Helping a Foster Child Heal from Trauma
Whether you’re a foster parent or an adoptive parent, you may encounter a child who’s gone through trauma. Trauma results from any situation where the well-being of a child or someone they loved was threatened. Many foster children have experienced either neglect or abuse or witnessed domestic violence. When traumatized children come into your home, you’ll need to develop your home into a place for them to grow and heal.
Create a safe place.
A foster child may be surrounded by a whirlwind of chaos, relational instability, and domestic uncertainty. You may be the only place of calm in the middle of their storm. While you may not know how long he or she will be in your care, you can make the most of the time you do have him or her there.

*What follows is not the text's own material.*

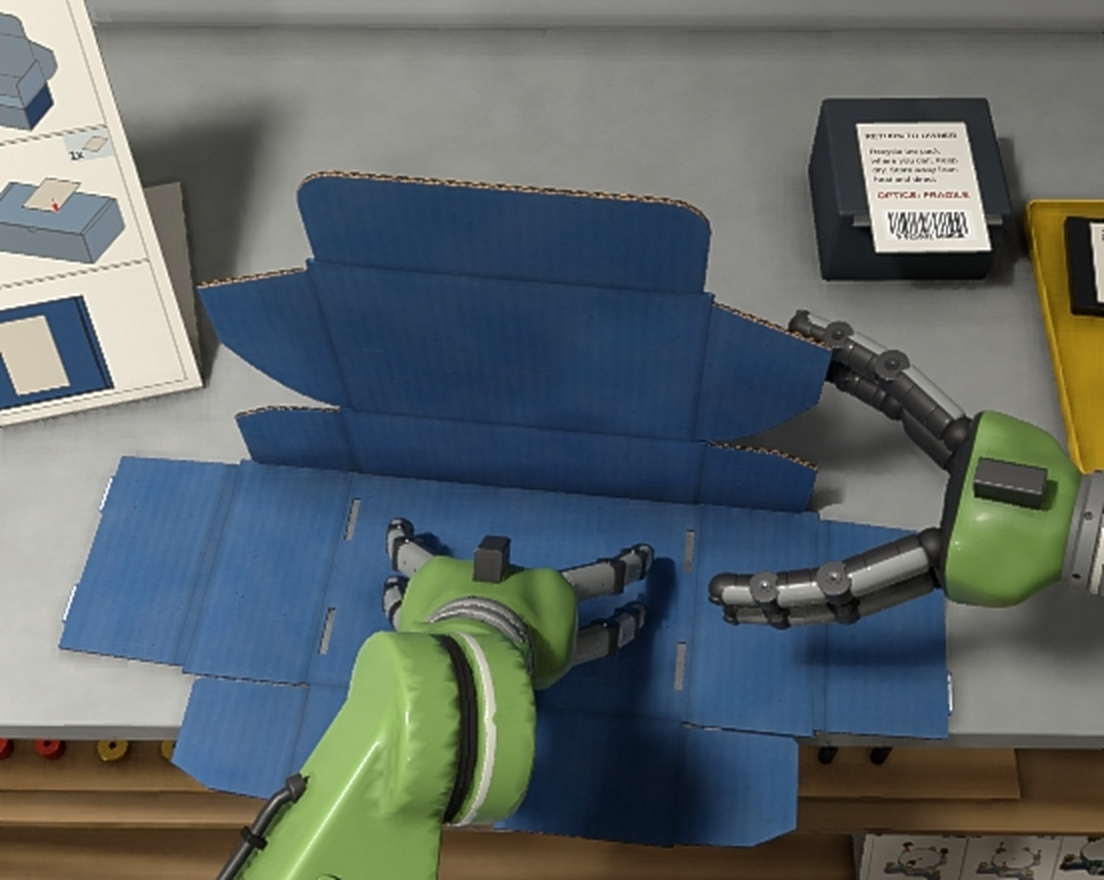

Seek to understand the child. Some children need to talk about their experiences. Others don’t want to. But you can let them know that it’s okay for them to talk about what’s happened in their lives and to talk about their feelings. A child may not know why they’re angry or sad, but you can encourage him or her to talk about it. Teach the child healthy ways of processing emotions.
As a foster care provider, you are the lifeboat. However, a child may not see or acknowledge that. Many times, children have learned not to trust adults. You’ll need to build trust with the child. This may take time and a lot of patience.
Build healthy relationships.
A foster child may have developed some antisocial or uncomfortable behaviors due to their traumatic experiences; however, don’t let that deter you from introducing healthy relationships with family and friends into their lives. You never know when a grandparent, a cousin, or a close friend has the capability to reach a part of their life that you’ve been unable to reach.
A foster child may need to be taught how to consider other people’s feelings and how to process their interactions with other people. Show a child what healthy relationships look like and talk to them about how to develop those for themselves.
Don’t be afraid to seek the help of professionals or support groups. These people are trained to coach troubled children and teens through their life events and emotions. And as the caregiver, you’ll probably need some support too.
Teach healthy behaviors.
A foster child may need to be taught practical skills like proper personal care, diet, and responsibility, or awareness of the destructive effects of things like drugs, alcohol, smoking, and promiscuity.
Praise good choices and behaviors. Require children to take responsibility for bad choices or behaviors. Set firm boundaries and stay consistent with your requirements. Many times, a foster child will test boundaries, but longs for them at the same time.
When traumatized children come into your home, they need a healing environment. How you create that environment depends on the child, because every child is different. Fortunately, it is possible for children to heal. As Josh Shipp, a former foster child, says, “Every kid is one caring adult away from being a success story.”